奏葉を殺した時はなんとも思わなかった。でも、友人は別だ。
友人という世界の登場人物を自ら殺した自分が急に許せなくなった。
「……てめぇはどうして掻太を殺したんだ?」
「……ヘ?」
いきなりの質問にボクは驚く。
「何か理由があるんだろ? 何故殺した?」
「……人飼を、殺させたくなかった……カラ?」
「そうか。先に攻撃してきたのは?」
「……掻太デス」
「ん、そうか」
狭史さんはタバコの火を指で揉み消すと、吸い殻を携帯灰皿に捨てた。
「正当防衛って、お前知ってるか?」
狭史さんは唐突に言った。
「……聞いたことはありますケド」
「急迫不正の侵害に対して、自己または他人の権利を防衛するためやむを得ずする加害行為のことだ。
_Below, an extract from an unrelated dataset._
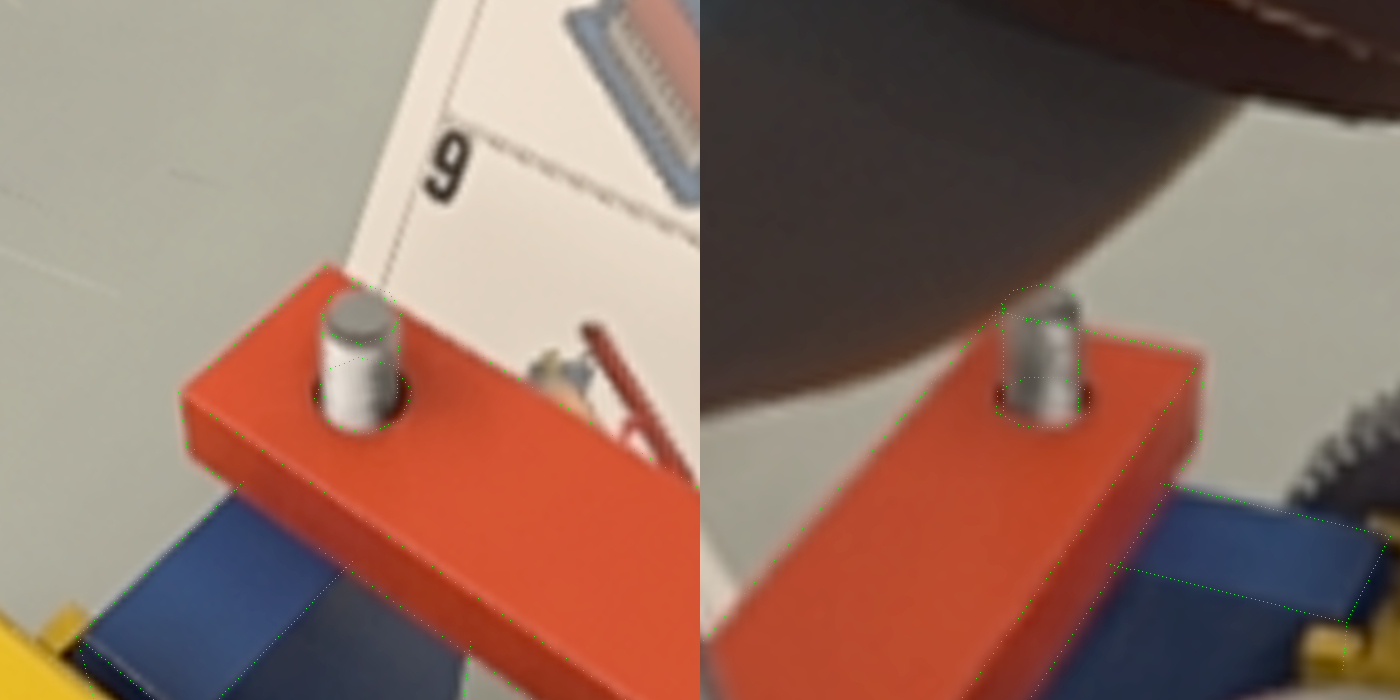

刑法上は処罰されず、民法上も不法行為としての賠償責任を負わなくていい。……うまくいけばな」
「うまくいかなかったラ?」
「過剰防衛だな」
「…………」
ボクは黙った。
「ま、状況が状況だし、掻太の殺人罪もあるしな。とりあえずてめぇの面倒は俺が見てやるよ。本当にうまくいったら、正当防衛として刑罰は免れられるかもしれないし」
「『刑罰は免れられる』だっテ?」
ボクはうつむいたまま言う。
「そんなコトはどうでもイイ」
ボクは拳を挙げて、
「ボクは裁かれたいんダッ!」
挙げた拳を振り下ろした。ベッドも拳も激しく軋むが、そんなことは構わない。構わない。
「ボクは裁かれたいんダッ ボクは責められたいんダッ! ボクは傷つけられたいんダッ! ボクは殺されたいんダッ! ボクは消されたいんダッ! ボクは自分の存在を悔いているんダッ!」
何度も何度も叩きつける。
今まで守ってきたボクの世界だが、それが今の状態ではもうボクが守る価値さえもなかった。こんな世界、無い方がマシだった。
「ボクみたいな人間なんテッ! ボクみたいな存在なんテッ! ボクの世界なんテッ! 消失してしまえばいいんダ!」
その途端、ボクは狭史さんに胸ぐらを掴まれて宙に浮く。
「……ボクがムカつきますカ?」
「…………」
「放っておいて下さいヨ、ボクはそういう人間なんデス!」
「ああ、そうらしいな」
狭史さんはボクを掴んだまま言う。
「てめぇはそうやって、また逃げて生きることを選んだ」
「……」
「捨てることを選んだ。進まないことを選んだ。拒否することを選んだ」
「……」
「どうしようがてめぇの勝手かもしれない。他人の生き方に文句はつけられない。生き方を貫いて出るのは結果だけだ」
「……」
「でもよぉ、いくらてめぇの世界が壊れていて、それを捨てるとしてもよぉ…
てめぇがその世界を捨てた時、残った人飼の世界はどうなるんだよ!」
頭を釘つきバッドで殴られたような気分だった。
言われるまで気付かなかった自分が信じられなかった。
どうして、どうしてこんな当たり前のことに気付かなかったのだろうか。
「てめぇがどうしようがてめぇの勝手だ」
狭史さんはボクをベッドに戻す。
「絶望したきゃ絶望しろ。死にたきゃ死にやがれ。でも、ちゃんと人飼のことも考えてやってくれ」
「……」
「てめぇの存在は、てめぇだけのもんじゃねぇんだよ」
「…………」
「ま、あとはそこで聞き耳立ててる人飼に慰めてもらうんだな」
「……人飼?」
ボクが声をかけると、人飼は起き上がった。あれだけ騒いだんだ。当然といえば当然か。
「じゃあな」
そう言って狭史さんは病室を去る。
病室の扉が閉まると同時にボクは人飼に懇願した。
「…………ナァ人飼、ボクに『死んでくれ』って言ってくれないカ?」
「……」
懇願だった。まさに懇願だった。
「ボクはわからないんダ。こんな後書きみたいな世界で何をすればいいのカ、わからないし探す気力もナイ」
「……」
「辛いんだヨ。苦痛なんダヨ。だから死にたいんダヨ」
「…………」
「さっきから聞いていたんダロ? 『ボクの存在はボクだけの物じゃない』って言うのなラ、人飼の方からボクを捨ててくれないカ?」
「……」
「人飼、ボクに『死んでくれ』って言ってくれないカ?」
ボクは泣いていた。
嗚咽をあげて惨めったらしく泣いていた。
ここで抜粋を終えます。